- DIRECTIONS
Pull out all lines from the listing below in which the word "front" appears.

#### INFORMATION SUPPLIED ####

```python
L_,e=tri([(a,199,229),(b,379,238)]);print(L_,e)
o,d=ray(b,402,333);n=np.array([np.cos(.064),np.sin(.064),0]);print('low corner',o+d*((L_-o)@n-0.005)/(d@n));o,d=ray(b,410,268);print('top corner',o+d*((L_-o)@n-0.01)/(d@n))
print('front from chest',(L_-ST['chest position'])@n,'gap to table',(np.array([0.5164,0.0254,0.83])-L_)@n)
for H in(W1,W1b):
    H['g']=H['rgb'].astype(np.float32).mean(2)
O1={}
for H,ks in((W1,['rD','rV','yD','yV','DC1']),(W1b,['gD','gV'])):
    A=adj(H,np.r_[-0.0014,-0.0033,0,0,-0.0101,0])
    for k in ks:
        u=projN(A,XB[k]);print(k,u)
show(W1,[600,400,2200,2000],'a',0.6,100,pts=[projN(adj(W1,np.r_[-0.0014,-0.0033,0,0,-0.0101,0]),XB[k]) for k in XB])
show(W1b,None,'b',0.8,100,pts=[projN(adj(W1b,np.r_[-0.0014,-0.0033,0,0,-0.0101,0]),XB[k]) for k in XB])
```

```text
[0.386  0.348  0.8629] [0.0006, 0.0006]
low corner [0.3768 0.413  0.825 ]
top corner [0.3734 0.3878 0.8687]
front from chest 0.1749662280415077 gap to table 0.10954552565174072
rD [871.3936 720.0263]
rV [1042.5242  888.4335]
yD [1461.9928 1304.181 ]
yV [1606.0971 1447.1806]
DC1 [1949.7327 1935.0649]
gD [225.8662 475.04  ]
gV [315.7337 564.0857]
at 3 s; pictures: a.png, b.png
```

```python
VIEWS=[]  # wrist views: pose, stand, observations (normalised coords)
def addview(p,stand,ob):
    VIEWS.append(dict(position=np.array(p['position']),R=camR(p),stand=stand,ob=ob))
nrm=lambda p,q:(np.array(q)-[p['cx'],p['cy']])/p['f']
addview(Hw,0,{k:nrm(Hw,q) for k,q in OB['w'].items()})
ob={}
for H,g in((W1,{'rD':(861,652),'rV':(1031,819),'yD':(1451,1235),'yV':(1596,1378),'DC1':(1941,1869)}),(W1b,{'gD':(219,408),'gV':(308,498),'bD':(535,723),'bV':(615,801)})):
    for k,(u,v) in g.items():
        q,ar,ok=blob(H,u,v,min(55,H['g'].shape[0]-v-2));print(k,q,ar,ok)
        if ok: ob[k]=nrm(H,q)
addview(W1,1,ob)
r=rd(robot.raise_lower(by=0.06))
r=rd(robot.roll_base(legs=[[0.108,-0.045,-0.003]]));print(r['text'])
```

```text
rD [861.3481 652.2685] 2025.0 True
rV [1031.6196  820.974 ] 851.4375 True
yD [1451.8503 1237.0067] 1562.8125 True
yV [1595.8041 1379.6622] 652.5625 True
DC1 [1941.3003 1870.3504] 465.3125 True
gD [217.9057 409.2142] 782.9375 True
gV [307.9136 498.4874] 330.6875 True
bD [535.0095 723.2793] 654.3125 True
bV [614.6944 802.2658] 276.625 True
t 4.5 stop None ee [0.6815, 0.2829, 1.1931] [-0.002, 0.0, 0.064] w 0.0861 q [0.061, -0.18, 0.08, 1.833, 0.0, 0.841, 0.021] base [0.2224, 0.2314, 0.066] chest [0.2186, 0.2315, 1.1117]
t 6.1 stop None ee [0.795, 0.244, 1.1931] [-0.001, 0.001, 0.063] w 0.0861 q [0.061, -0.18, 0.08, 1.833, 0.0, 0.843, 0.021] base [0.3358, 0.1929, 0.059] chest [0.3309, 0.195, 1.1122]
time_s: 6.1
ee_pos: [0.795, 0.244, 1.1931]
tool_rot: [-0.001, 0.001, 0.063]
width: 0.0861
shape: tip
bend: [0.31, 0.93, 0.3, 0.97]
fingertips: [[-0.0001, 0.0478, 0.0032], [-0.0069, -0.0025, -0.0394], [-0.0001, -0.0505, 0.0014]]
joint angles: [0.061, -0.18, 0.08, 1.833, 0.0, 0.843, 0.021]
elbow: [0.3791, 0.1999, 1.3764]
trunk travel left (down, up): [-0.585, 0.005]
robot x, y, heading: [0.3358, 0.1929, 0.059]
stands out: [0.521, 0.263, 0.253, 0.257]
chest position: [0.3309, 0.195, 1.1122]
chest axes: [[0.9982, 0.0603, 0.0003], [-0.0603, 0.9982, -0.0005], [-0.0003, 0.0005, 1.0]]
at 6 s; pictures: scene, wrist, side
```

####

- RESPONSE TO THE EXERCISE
print('front from chest',(L_-ST['chest position'])@n,'gap to table',(np.array([0.5164,0.0254,0.83])-L_)@n)
front from chest 0.1749662280415077 gap to table 0.10954552565174072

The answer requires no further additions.